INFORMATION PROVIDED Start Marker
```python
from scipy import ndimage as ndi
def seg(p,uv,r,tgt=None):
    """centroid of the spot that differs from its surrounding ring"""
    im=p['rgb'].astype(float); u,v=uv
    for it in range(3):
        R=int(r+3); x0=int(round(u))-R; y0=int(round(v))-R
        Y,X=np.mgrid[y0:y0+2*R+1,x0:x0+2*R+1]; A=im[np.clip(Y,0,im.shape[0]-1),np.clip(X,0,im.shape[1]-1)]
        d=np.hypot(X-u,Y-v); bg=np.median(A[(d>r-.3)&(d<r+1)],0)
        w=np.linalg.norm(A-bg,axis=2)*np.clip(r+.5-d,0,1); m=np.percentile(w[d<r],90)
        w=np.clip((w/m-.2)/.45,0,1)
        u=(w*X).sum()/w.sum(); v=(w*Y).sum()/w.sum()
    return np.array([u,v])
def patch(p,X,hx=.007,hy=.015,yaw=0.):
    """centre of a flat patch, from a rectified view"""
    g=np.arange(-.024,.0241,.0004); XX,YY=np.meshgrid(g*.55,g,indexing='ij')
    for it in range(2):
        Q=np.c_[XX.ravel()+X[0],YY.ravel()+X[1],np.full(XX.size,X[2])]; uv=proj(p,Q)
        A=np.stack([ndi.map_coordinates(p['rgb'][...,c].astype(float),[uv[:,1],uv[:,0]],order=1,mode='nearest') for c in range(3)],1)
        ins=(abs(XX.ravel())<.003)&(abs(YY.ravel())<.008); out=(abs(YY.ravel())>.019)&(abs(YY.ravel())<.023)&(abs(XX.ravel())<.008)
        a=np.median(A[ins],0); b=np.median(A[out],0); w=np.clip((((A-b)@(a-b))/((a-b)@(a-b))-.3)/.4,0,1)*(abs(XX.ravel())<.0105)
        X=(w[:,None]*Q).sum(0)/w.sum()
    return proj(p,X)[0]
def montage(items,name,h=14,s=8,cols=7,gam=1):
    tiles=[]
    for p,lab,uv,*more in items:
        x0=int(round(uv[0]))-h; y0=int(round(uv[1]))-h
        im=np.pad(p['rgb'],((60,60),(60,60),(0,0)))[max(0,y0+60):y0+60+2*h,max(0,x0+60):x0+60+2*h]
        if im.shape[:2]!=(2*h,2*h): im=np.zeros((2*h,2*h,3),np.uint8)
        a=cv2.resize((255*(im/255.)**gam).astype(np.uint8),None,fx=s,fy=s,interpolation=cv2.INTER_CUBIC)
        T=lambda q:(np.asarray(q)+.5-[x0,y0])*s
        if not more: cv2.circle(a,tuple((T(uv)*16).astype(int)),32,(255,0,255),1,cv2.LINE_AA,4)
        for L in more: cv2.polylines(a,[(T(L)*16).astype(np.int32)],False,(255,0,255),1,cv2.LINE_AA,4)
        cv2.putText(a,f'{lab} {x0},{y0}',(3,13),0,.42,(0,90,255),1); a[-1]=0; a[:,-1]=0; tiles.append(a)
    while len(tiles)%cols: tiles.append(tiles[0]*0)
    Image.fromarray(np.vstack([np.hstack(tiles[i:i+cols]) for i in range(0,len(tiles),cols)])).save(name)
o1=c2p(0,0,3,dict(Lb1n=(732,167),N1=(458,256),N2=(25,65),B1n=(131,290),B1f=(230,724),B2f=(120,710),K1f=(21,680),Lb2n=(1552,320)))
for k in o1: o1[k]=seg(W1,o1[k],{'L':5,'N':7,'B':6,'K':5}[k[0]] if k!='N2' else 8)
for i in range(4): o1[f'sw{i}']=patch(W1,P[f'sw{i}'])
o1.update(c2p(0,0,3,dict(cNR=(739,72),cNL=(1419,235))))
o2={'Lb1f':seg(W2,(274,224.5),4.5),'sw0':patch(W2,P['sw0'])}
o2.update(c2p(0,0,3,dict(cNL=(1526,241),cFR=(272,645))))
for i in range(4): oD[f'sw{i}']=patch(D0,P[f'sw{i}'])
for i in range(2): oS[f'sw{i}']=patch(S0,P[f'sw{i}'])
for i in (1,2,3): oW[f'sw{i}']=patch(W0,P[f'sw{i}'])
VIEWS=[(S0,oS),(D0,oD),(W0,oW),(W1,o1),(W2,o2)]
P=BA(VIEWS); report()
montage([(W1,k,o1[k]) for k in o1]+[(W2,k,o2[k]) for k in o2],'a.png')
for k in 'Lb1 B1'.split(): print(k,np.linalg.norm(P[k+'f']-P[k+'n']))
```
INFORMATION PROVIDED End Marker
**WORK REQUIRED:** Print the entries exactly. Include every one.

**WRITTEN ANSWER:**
```python
from scipy import ndimage as ndi
def seg(p,uv,r,tgt=None):
    """centroid of the spot that differs from its surrounding ring"""
    im=p['rgb'].astype(float); u,v=uv
    for it in range(3):
        R=int(r+3); x0=int(round(u))-R; y0=int(round(v))-R
        Y,X=np.mgrid[y0:y0+2*R+1,x0:x0+2*R+1]; A=im[np.clip(Y,0,im.shape[0]-1),np.clip(X,0,im.shape[1]-1)]
        d=np.hypot(X-u,Y-v); bg=np.median(A[(d>r-.3)&(d<r+1)],0)
        w=np.linalg.norm(A-bg,axis=2)*np.clip(r+.5-d,0,1); m=np.percentile(w[d<r],90)
        w=np.clip((w/m-.2)/.45,0,1)
        u=(w*X).sum()/w.sum(); v=(w*Y).sum()/w.sum()
    return np.array([u,v])
def patch(p,X,hx=.007,hy=.015,yaw=0.):
    """centre of a flat patch, from a rectified view"""
    g=np.arange(-.024,.0241,.0004); XX,YY=np.meshgrid(g*.55,g,indexing='ij')
    for it in range(2):
        Q=np.c_[XX.ravel()+X[0],YY.ravel()+X[1],np.full(XX.size,X[2])]; uv=proj(p,Q)
        A=np.stack([ndi.map_coordinates(p['rgb'][...,c].astype(float),[uv[:,1],uv[:,0]],order=1,mode='nearest') for c in range(3)],1)
        ins=(abs(XX.ravel())<.003)&(abs(YY.ravel())<.008); out=(abs(YY.ravel())>.019)&(abs(YY.ravel())<.023)&(abs(XX.ravel())<.008)
        a=np.median(A[ins],0); b=np.median(A[out],0); w=np.clip((((A-b)@(a-b))/((a-b)@(a-b))-.3)/.4,0,1)*(abs(XX.ravel())<.0105)
        X=(w[:,None]*Q).sum(0)/w.sum()
    return proj(p,X)[0]
def montage(items,name,h=14,s=8,cols=7,gam=1):
    tiles=[]
    for p,lab,uv,*more in items:
        x0=int(round(uv[0]))-h; y0=int(round(uv[1]))-h
        im=np.pad(p['rgb'],((60,60),(60,60),(0,0)))[max(0,y0+60):y0+60+2*h,max(0,x0+60):x0+60+2*h]
        if im.shape[:2]!=(2*h,2*h): im=np.zeros((2*h,2*h,3),np.uint8)
        a=cv2.resize((255*(im/255.)**gam).astype(np.uint8),None,fx=s,fy=s,interpolation=cv2.INTER_CUBIC)
        T=lambda q:(np.asarray(q)+.5-[x0,y0])*s
        if not more: cv2.circle(a,tuple((T(uv)*16).astype(int)),32,(255,0,255),1,cv2.LINE_AA,4)
        for L in more: cv2.polylines(a,[(T(L)*16).astype(np.int32)],False,(255,0,255),1,cv2.LINE_AA,4)
        cv2.putText(a,f'{lab} {x0},{y0}',(3,13),0,.42,(0,90,255),1); a[-1]=0; a[:,-1]=0; tiles.append(a)
    while len(tiles)%cols: tiles.append(tiles[0]*0)
    Image.fromarray(np.vstack([np.hstack(tiles[i:i+cols]) for i in range(0,len(tiles),cols)])).save(name)
o1=c2p(0,0,3,dict(Lb1n=(732,167),N1=(458,256),N2=(25,65),B1n=(131,290),B1f=(230,724),B2f=(120,710),K1f=(21,680),Lb2n=(1552,320)))
for k in o1: o1[k]=seg(W1,o1[k],{'L':5,'N':7,'B':6,'K':5}[k[0]] if k!='N2' else 8)
for i in range(4): o1[f'sw{i}']=patch(W1,P[f'sw{i}'])
o1.update(c2p(0,0,3,dict(cNR=(739,72),cNL=(1419,235))))
o2={'Lb1f':seg(W2,(274,224.5),4.5),'sw0':patch(W2,P['sw0'])}
o2.update(c2p(0,0,3,dict(cNL=(1526,241),cFR=(272,645))))
for i in range(4): oD[f'sw{i}']=patch(D0,P[f'sw{i}'])
for i in range(2): oS[f'sw{i}']=patch(S0,P[f'sw{i}'])
for i in (1,2,3): oW[f'sw{i}']=patch(W0,P[f'sw{i}'])
VIEWS=[(S0,oS),(D0,oD),(W0,oW),(W1,o1),(W2,o2)]
P=BA(VIEWS); report()
montage([(W1,k,o1[k]) for k in o1]+[(W2,k,o2[k]) for k in o2],'a.png')
for k in 'Lb1 B1'.split(): print(k,np.linalg.norm(P[k+'f']-P[k+'n']))
```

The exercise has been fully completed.